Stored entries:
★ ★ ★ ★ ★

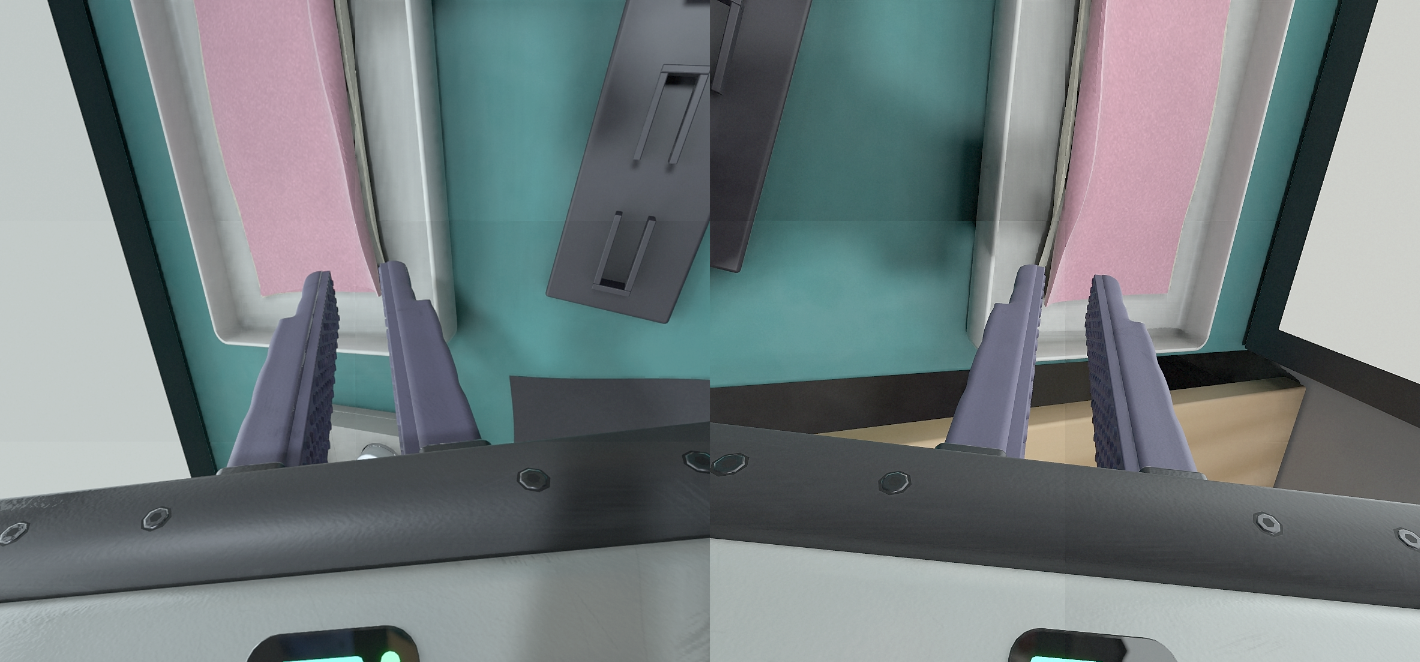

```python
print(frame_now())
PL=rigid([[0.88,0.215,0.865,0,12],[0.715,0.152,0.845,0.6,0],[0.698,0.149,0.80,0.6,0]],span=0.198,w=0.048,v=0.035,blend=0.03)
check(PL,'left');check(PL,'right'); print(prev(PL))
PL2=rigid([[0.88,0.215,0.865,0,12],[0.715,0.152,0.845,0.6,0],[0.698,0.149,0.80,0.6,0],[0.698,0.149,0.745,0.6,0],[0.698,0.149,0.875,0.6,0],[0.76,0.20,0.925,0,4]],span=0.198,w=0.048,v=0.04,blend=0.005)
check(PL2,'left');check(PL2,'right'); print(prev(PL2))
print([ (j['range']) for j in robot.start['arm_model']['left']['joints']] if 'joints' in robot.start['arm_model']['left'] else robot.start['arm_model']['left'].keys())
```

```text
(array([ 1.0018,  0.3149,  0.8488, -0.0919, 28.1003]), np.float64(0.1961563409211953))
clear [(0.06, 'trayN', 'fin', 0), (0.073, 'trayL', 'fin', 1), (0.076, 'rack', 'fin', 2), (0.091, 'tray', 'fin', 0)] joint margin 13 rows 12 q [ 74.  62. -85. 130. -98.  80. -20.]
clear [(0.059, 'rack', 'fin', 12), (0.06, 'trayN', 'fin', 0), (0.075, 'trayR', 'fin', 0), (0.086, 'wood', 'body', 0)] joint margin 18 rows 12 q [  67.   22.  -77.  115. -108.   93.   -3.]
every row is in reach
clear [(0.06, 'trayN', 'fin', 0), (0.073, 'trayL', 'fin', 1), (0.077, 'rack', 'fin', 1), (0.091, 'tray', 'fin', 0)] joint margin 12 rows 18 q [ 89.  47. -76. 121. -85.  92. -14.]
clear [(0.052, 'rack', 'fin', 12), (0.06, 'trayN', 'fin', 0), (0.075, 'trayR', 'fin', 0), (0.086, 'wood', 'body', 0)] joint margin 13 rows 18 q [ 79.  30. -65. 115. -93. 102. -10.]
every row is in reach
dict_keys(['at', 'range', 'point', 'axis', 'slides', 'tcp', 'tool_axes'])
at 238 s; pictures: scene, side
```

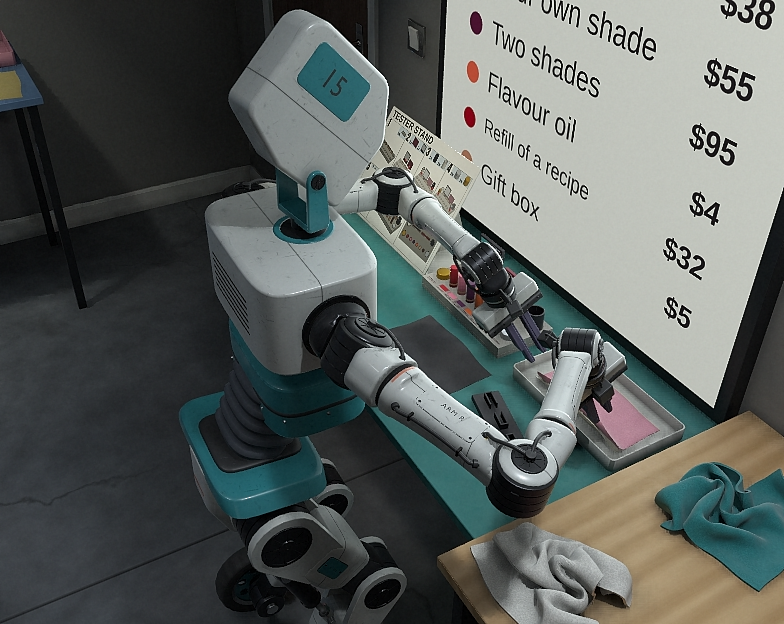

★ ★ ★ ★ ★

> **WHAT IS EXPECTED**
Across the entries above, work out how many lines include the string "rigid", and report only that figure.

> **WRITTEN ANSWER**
2